Specific immunotherapy with food allergens is not yet available. There are on-going studies attempting to develop oral tolerance in those with food allergies. There has been some initial success, but no treatment can yet be offered to sufferers in clinical practice.
Tips and tricks
- Write the allergy-causing foods on a “visiting card” and hand to restaurant staff when ordering.
- Before holidays, have these cards translated into the local language and take them with you.
- When invited round to friends and family, either tell the hosts exactly about your allergy or offer to take something allergen-free with you.
- Check lists of ingredients of familiar foods before buying. The recipes can be changed at any time. If you are not sure, the manufacturers or wholesalers will be glad to provide information. Their contact details can be found on the packaging.
- When shopping, look out for products with the Allergy Seal of Quality, these are particularly suitable for people with allergies and intolerances and are recommended by aha! Swiss Allergy Centre.
Facts and figures
- Chicken eggs are the most common trigger of food allergy in children, especially between the ages of two and three.
- Chicken eggs are one of the most common causes of anaphylaxis in children below the age of six.
- Chicken eggs are the trigger in only 4% of cases of food allergy in adults.
Egg allergy: FAQs
What is lysozyme?
Lysozyme is extracted from chicken eggs and used as an antibacterial agent in different ripened cheeses (e.g. Grana Padano) – but not in Switzerland. The Swiss cheese industry has voluntarily undertaken not to use lysozyme in cheese production. Swiss cheeses such as Sbrinz are therefore a good alternative for anyone with an egg allergy.
Should I be vaccinated if I have an egg allergy?
Only a few vaccines, such as those for influenza and yellow fever, still contain chicken egg. However, this is in such tiny trace amounts that their allergenic potential is extremely low. Only those with a severe egg allergy should be assessed by an allergy specialist prior to vaccination for yellow fever or influenza. It is only in rare cases that any others with an egg allergy should not be vaccinated.

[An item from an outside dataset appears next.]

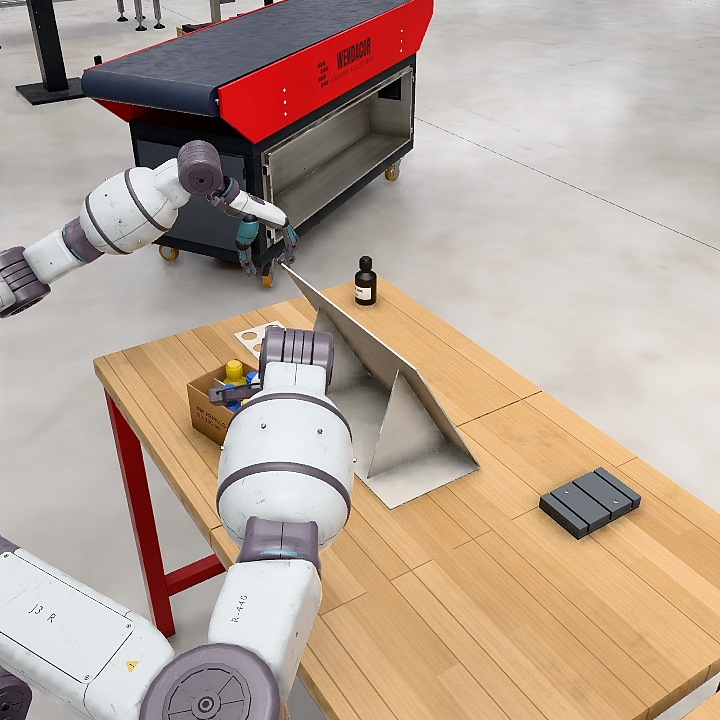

Are cooked eggs better tolerated than raw eggs?
Eggs contain both heat sensitive and heat stable allergens. Depending on the allergen trigger, sufferers can tolerate eggs in well or thoroughly cooked or baked form (at least 180oC). This should be tested only under medical supervision
Is it safe for me to eat vegan products?
Vegan labelled products may contain traces of egg. Whether they can be tolerated or not depends on the individual tolerance level of the egg allergy sufferer.
Must I give up eating eggs and products containing egg for the rest of my life?
Chicken egg allergies typically occur in infancy and early childhood and in most cases are outgrown by school age. An annual check with an allergy specialist is recommended. Adults with an egg allergy, on the hand, usually have to give up eggs for the rest of their lives.
Can the eggs of other birds (e.g. ducks, ostrich, quail...) be eaten by those with a chicken egg allergy?
No. The proteins in chicken eggs resemble those in the eggs of ducks, geese, quail and other birds and hens. Those who have an allergic reaction to chicken eggs are therefore also unable to tolerate the eggs of other birds. This can be tested with the help of an allergy specialist.
Is it possible to become desensitised to chicken eggs?
Much research is currently being conducted on oral desensitisation to chicken eggs. The aim of the treatment is to gradually accustom the immune system to egg white, so that eggs can be consumed without any allergy symptoms. The treatment is not yet generally available to sufferers in clinical practice. Under no circumstances should such a treatment be attempted independently at home.